The first time I heard that “NO” is a complete sentence was 6 or 7 years ago, and I was listening to Erica Campbell on her morning show. That was such a profound revelation to me. And years later she did it again—this time she stated, “If they don’t ask you to explain your ‘YES,’ they shouldn’t expect you to explain your ‘NO’ either.” Wooooooo, I immediately thought, and how true!? Shortly thereafter, as I typically do, I texted that out to several of the women listed in my phone’s contacts.


Learning to say “NO,” or simply being willing to do what God has called me to do despite it not making sense to anyone else, has been daunting to say the least.


Over the past several months, God has tasked me with something that completely goes against how I typically respond—putting what He has told me to do above how it looks to the outside and even how it feels to me, and boy has this season been something else! I knew there would be several emotions that would come to the surface, but the most surprising of them all was the grief.


This caused me to reflect on how Jesus felt the night before His crucifixion.


“And He was withdrawn from them about a stone’s throw, and He knelt down and prayed, saying, ‘Father, if it is Your will, take this cup away from Me; nevertheless, not My will, but Yours, be done.’ Then an angel appeared to Him from heaven, strengthening Him. And being in agony, He prayed more earnestly. Then His sweat became like great drops of blood falling down to the ground.” (Luke‬ ‭22‬:‭41‬-‭44‬ ‭NKJV)‬‬


I surmised that although Jesus was probably in deep anguish, grieving what was about to take place and even who was part of fulfilling what God called Him to do, an angel of the Lord visited Him to strengthen Him in the process of obedience; not to give Him a way out.

The same has been true for me. God has not delivered me from what He has called me to; instead, I have been strengthened and limped my way towards learning just how important peace is while in it.


Jesus was NOT relieved of His assignment—He was strengthened in it. Even still, He was FULLY aware of the pressure and pain of what was about to happen, thus He continued agonizing in prayer. However, He was obedient unto death!


The reality of what He was facing/about to face was an impossible situation to manage in His own strength. Without being strengthened in it, He might’ve succumbed to the pressure/pain and never submitted to the process.


I am learning that it is not enough to say “YES” to God; we MUST keep our eyes fixed on Him and in constant communion with Him, because though in our hearts we may desire to please Him, we are finite beings wrapped in sinful flesh, thus lacking within our person—absent the Holy Spirit—what is NEEDED to fulfill God’s call on our lives.


Truth is that obedience will cost you something. It will cost you pride; it will cost you the right to self-depend and/or self-defend, and often that cost will require that you let earthly people down in order to fully obey God.


Submitting to God’s instructions completely is the only way… NOTHING else will do.

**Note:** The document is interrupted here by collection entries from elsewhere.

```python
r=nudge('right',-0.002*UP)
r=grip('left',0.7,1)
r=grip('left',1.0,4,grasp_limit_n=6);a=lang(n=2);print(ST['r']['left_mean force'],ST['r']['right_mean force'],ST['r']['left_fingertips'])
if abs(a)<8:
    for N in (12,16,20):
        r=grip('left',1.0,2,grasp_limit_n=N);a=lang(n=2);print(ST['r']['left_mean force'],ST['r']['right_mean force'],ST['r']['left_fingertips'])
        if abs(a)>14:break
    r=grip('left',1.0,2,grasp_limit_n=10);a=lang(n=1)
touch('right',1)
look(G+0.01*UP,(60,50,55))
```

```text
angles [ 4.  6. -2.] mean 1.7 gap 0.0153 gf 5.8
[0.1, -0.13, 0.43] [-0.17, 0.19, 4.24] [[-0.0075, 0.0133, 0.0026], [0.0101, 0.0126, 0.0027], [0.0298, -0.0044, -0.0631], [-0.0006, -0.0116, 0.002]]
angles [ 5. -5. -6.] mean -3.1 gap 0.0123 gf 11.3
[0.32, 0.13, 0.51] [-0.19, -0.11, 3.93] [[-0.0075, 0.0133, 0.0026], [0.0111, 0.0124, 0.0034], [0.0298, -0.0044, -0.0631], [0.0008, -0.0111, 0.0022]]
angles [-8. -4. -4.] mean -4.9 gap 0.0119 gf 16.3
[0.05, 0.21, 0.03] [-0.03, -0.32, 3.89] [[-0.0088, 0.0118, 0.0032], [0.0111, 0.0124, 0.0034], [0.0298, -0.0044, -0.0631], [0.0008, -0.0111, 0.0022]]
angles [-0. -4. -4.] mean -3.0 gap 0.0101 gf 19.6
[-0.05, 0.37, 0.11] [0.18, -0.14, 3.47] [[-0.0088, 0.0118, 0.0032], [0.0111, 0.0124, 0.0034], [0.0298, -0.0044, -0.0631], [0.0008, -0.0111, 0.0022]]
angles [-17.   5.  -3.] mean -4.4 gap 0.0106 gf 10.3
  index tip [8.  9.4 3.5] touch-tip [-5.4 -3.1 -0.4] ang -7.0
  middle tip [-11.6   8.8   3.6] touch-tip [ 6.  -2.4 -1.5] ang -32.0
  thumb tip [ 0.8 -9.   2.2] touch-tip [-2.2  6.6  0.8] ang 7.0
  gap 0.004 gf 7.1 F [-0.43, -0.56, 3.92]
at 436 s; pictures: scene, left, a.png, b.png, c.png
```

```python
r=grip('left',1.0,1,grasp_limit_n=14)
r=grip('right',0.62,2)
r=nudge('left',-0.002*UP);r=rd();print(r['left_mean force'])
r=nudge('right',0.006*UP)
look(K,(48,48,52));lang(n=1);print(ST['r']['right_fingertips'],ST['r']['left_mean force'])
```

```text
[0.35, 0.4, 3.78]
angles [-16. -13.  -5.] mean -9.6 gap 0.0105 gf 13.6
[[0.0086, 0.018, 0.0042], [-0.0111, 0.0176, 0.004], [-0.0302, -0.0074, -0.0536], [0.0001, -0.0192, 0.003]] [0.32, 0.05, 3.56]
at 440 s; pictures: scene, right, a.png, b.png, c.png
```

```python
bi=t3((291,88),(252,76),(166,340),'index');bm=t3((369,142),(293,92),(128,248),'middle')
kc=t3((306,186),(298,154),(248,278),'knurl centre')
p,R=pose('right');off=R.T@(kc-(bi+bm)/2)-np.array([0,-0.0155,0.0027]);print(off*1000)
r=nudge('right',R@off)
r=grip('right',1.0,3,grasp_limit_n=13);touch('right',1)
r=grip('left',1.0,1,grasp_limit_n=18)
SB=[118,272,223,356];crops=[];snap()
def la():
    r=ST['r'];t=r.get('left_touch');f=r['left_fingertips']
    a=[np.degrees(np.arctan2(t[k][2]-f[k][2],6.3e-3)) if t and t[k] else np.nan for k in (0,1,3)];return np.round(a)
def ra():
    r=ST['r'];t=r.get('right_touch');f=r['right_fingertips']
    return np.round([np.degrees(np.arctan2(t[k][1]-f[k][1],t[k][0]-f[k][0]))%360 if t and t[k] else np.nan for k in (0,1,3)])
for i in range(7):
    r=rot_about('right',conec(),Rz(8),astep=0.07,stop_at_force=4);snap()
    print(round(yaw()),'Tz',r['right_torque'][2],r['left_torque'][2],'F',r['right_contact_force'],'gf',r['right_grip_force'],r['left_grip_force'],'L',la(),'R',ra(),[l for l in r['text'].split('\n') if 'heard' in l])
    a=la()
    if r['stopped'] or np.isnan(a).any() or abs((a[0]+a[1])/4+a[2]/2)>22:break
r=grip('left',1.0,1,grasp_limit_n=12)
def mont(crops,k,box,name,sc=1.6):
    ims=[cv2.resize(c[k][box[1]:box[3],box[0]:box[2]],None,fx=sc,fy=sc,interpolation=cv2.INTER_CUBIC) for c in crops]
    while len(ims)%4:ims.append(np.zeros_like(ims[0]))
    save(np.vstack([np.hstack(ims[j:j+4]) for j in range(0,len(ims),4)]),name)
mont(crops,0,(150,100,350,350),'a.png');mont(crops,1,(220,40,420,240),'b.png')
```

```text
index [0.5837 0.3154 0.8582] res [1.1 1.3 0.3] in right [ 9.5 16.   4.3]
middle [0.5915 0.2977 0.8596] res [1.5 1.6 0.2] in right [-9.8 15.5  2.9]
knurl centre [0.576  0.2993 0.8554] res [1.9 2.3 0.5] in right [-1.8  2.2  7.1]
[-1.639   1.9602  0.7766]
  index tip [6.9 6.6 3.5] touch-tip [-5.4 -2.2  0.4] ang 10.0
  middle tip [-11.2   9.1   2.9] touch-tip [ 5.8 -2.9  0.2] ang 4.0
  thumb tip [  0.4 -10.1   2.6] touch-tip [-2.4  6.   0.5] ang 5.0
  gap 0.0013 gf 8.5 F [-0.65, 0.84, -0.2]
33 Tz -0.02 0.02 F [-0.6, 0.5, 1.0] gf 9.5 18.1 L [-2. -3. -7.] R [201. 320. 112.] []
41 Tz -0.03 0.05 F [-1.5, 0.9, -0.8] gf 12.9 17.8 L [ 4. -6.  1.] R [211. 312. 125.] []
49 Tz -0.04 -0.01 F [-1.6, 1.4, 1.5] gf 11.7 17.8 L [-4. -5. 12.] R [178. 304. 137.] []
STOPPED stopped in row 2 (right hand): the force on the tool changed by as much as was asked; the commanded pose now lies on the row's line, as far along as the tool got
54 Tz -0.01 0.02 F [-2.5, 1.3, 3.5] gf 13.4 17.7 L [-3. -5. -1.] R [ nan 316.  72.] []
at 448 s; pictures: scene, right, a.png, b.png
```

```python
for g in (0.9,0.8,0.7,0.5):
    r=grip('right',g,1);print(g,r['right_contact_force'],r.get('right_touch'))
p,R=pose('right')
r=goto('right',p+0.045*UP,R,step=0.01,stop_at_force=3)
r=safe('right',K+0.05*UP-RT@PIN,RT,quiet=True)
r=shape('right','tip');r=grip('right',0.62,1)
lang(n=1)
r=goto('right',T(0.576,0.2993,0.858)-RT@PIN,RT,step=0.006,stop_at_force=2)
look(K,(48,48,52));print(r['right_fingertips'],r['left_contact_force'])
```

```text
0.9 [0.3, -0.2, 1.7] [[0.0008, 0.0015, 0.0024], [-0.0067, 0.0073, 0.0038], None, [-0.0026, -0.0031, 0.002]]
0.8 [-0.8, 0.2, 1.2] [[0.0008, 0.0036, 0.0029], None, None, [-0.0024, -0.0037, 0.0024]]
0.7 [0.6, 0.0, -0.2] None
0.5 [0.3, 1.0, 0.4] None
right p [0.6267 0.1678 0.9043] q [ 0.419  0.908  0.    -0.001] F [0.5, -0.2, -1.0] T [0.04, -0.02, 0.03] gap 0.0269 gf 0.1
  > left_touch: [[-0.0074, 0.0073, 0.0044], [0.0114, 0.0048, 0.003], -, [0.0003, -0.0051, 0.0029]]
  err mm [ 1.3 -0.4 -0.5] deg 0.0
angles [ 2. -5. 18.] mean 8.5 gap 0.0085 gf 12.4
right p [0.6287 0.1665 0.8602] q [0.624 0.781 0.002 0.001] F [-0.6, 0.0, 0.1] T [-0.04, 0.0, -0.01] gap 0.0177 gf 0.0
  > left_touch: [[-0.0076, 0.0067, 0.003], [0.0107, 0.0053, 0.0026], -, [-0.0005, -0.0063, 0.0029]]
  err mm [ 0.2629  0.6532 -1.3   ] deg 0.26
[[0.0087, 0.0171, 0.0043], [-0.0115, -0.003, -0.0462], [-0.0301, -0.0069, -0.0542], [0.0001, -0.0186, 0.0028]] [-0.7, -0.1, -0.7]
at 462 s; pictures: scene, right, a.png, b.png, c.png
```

So, I want to leave you with this:


God's perfect will is not up for negotiation. Not the parts that feel good, not the parts that make sense to everyone watching, not the parts that cost us nothing; all of it. There is no version of obedience that lets us keep one hand on the wheel.


If God has shown you what He’s asking of you, stop weighing it against what it will cost you to obey, and surrender to what it will cost you not to.


Surrender isn’t a single decision you make once. It’s the daily posture of laying down what you think you understand and trusting that the One who calls you is also the One who will strengthen you in it.


Sis, use what’s in your hands! God isn’t waiting for you to become capable on your own before He moves; He already knows you can’t do this alone. That’s exactly why He wants to partner with you in it, not sit back and watch you struggle to fulfill His will by yourself.


What is God asking you to surrender completely today; not partially, not eventually, but now? Sit with that question. Bring it to Him in prayer. And then obey, even before it makes sense.


Remember, God is not asking for your obedience because you can do it on your own, He wants to partner with you for His glory.